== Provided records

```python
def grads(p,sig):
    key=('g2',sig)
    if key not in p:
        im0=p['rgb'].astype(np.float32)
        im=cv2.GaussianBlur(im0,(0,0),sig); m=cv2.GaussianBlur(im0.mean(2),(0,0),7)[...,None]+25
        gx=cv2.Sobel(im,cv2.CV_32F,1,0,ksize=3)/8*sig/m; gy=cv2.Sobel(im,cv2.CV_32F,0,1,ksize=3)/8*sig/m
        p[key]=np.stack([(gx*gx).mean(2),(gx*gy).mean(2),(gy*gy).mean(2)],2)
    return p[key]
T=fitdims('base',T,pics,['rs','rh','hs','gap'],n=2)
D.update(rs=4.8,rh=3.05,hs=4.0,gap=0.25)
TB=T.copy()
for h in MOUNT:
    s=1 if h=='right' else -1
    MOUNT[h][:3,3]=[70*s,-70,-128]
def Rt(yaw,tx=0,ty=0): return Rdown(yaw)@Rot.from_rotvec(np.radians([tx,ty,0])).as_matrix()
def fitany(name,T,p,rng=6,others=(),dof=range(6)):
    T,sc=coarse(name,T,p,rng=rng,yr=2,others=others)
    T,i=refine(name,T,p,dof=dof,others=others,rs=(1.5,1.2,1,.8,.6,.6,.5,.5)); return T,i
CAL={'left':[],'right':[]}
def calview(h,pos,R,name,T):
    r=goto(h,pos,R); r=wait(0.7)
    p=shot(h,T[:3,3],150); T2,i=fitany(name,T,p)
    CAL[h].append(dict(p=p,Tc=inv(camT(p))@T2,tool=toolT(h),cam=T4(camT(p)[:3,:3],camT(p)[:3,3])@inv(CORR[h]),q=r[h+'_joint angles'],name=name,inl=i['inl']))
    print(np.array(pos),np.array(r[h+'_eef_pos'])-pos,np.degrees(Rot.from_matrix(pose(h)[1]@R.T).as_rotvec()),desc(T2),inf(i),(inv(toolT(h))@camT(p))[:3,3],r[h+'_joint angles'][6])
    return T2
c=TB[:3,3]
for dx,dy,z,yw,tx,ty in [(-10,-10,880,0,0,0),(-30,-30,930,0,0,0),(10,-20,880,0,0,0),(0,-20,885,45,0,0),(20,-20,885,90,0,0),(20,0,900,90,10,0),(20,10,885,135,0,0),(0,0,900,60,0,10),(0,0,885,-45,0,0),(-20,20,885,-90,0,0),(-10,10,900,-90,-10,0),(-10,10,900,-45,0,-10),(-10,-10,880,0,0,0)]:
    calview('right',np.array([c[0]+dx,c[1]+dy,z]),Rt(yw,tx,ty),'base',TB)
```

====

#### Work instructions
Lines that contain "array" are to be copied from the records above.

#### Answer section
    print(np.array(pos),np.array(r[h+'_eef_pos'])-pos,np.degrees(Rot.from_matrix(pose(h)[1]@R.T).as_rotvec()),desc(T2),inf(i),(inv(toolT(h))@camT(p))[:3,3],r[h+'_joint angles'][6])
    calview('right',np.array([c[0]+dx,c[1]+dy,z]),Rt(yw,tx,ty),'base',TB)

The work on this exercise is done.